Thomas Cruise Palmer papers

Identity elements

Reference code

US US kmk 2019-20.007

Level of description

Collection

Title

Thomas Cruise Palmer papers

Date(s)

  • 1913-2019 (Creation)

Extent

1 Box, .5 linear feet, 15 folders, and 1 book.

Name of creator

(1917-2011)

Biographical history

Thomas Cruise Palmer was born on April 9, 1917, to Thomas Potter Palmer and Margaret McFadden Palmer. He graduated from Kansas State University in 1938, with a degree in journalism. While at Kansas State University, Palmer was a member of Beta Theta Pi Fraternity.

After college Palmer went to work full-time for Kansas City Star. The only break in his long career at The Star was when he served in the U. S. Navy during World War II. Ensign Palmer trained in Arizona and California. As a Lieutenant, he joined Admiral Thomas Kinkaid’s Seventh Fleet staff in Hollandia, New Guinea, as a communications watch officer. Accompanying General Douglas MacArthur in his thrust toward Japan, the Seventh Fleet moved its headquarters to Leyte, Manila, and Shanghai in the Pacific theater. As soon as the Japanese surrendered, Lieutenant Palmer was flown to San Francisco to help set up Navy News Bureau, Pacific.

After World War II, Palmer returned to work for the Kansas City Star. On September 7, 1946, he married Dorraine Humphreys Strole. (Her family name was Humphreys.)

In 1959, Palmer was on the first jet plane flight across Europe. Air France had just acquired its first sleek Caravelle Passenger aircraft and scheduled a press trip from Paris to Rome, Athens, and Istanbul. There were one-day stops in each city to demonstrate to future vacation travelers how they might take in some of the world’s top historic sights in less than a week.

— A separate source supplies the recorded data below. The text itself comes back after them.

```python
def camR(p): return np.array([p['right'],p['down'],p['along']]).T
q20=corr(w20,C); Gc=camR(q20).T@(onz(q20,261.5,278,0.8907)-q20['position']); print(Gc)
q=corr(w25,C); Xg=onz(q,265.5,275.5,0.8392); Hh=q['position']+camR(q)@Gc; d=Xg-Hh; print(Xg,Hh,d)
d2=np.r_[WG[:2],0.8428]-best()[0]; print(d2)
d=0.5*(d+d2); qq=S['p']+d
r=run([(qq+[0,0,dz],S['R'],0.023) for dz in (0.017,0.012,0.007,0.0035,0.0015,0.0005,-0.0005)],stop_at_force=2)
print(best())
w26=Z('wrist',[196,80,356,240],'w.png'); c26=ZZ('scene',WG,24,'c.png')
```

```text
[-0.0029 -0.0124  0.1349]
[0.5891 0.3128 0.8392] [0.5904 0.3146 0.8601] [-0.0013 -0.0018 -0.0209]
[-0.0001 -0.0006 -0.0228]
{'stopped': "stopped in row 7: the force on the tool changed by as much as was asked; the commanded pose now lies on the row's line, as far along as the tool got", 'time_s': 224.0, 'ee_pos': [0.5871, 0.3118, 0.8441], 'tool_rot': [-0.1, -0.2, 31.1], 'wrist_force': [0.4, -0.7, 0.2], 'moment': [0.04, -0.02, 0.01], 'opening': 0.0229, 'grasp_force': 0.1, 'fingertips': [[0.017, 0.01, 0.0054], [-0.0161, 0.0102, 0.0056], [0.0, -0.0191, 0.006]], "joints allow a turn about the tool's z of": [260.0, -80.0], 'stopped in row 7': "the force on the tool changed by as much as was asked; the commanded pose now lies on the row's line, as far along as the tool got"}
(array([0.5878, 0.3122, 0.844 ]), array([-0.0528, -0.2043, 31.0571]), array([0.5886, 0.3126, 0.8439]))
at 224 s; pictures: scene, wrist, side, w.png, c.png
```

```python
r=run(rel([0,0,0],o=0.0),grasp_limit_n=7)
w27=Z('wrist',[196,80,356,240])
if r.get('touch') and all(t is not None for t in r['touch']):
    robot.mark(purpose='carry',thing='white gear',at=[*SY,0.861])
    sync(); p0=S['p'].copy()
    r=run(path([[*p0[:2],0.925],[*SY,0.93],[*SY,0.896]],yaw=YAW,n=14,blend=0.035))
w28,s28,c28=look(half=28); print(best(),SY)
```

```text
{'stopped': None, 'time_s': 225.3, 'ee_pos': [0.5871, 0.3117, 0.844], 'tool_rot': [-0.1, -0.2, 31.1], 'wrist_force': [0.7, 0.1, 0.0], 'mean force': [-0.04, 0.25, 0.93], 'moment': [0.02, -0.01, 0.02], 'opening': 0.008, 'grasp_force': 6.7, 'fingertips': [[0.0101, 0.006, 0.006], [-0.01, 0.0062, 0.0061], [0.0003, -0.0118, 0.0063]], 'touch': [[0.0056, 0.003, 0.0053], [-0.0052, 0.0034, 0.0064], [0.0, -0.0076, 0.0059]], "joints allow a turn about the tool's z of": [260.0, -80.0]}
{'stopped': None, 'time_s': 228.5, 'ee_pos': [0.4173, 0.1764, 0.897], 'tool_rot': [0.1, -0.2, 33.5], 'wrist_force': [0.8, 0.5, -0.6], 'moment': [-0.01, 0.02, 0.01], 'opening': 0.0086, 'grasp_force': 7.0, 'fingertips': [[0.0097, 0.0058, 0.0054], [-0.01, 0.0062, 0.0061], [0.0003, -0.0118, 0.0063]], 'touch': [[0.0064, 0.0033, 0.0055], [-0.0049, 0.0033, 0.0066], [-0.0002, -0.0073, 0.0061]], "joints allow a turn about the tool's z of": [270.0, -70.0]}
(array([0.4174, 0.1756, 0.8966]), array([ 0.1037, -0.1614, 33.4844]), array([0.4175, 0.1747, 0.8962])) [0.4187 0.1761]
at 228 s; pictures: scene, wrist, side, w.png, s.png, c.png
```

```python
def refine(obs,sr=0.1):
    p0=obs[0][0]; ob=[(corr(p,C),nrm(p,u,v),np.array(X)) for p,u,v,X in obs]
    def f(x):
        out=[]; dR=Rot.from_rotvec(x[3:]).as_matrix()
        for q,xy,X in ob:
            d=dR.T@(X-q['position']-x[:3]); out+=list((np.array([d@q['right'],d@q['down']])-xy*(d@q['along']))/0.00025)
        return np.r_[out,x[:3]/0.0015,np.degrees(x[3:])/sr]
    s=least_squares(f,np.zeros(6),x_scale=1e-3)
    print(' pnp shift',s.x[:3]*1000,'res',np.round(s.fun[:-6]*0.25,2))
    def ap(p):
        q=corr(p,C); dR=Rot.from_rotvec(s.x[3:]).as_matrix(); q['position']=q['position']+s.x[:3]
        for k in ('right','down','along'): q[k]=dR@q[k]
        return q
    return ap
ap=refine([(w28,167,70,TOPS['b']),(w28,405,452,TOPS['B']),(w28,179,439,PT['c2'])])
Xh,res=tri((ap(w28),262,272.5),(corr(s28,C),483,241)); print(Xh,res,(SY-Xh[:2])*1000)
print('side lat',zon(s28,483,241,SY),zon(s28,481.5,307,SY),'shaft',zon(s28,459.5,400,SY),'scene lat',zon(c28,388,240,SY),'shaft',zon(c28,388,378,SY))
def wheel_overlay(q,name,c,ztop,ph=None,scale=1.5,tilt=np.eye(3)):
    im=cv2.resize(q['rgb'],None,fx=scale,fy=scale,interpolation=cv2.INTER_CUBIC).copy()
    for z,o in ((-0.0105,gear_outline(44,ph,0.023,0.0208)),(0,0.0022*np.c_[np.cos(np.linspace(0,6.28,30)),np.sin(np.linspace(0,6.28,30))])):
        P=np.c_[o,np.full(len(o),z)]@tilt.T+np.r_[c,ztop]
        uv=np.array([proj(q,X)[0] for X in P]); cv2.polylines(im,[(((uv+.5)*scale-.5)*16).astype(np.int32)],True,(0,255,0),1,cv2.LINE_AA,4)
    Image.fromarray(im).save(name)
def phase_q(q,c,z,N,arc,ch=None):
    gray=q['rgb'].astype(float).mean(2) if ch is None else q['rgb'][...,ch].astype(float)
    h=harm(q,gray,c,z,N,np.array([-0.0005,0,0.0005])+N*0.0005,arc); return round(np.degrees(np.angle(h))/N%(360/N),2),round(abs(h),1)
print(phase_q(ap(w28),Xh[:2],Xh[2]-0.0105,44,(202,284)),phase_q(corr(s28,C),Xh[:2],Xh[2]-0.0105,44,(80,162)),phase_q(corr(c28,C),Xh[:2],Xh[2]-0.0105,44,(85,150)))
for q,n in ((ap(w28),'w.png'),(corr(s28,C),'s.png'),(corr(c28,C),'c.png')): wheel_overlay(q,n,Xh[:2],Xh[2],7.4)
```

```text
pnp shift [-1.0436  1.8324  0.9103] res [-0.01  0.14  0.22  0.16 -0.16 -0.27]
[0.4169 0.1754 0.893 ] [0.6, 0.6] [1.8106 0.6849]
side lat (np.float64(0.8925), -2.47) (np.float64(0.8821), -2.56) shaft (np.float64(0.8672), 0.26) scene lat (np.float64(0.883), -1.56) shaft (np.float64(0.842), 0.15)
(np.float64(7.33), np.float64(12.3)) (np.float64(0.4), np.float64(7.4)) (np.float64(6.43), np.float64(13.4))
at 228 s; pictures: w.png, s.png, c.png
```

Palmer took over the Kansas City Star News Room during the turbulent 1960s: a decade of revolts, riots, and tragic assassinations. He hired the first African-American writers at The Star. Later those reporters served with distinction in the riots that followed the death of the Rev. Martin Luther King, Jr.

Because the two top officers on this nation’s first atomic carrier, the USS Enterprise, were from Kansas City and Ava, Missouri, the Secretary of the Navy asked him to go aboard for the maiden voyage to the Mediterranean in 1964. Eight fighter planes, circling high above, made consecutive night landings that were the highlight of the spectacular exercise that he described for Star readers.

Palmer became editor of the Kansas City Star in 1967 and served in that capacity until 1978. In February 1978, he established the Cruise Palmer Distinguished Professorship in Journalism at Kansas State. In the next two decades, Palmer and his wife of 55 years, Dorraine, continued to live in Johnson County and traveled extensively. He and Dorraine had two children, Thomas Cruise Palmer, Jr., born in 1947, and Martha Dorraine Palmer, born in 1949. Both attended Kansas State University.

He was an avid following of sports, including the Kansas State Wildcats teams, the Kansas City Royals, and the Kansas City Chiefs. He volunteered for the Red Cross, City Mission in Kansas City, Missouri, and other organizations.

An ardent amateur golfer, Palmer was a longtime member of Milburn Golf and Country Club, and he played in the Hawaiian Open Pro-Am 22 years and several other Pro-Am events.

In 2002, Palmer wrote a book titled The Kansas City Star Bosses of the News Room. Earlier in his career, he wrote the stylebook for the Kansas City Times and Star. He died on March 18, 2011.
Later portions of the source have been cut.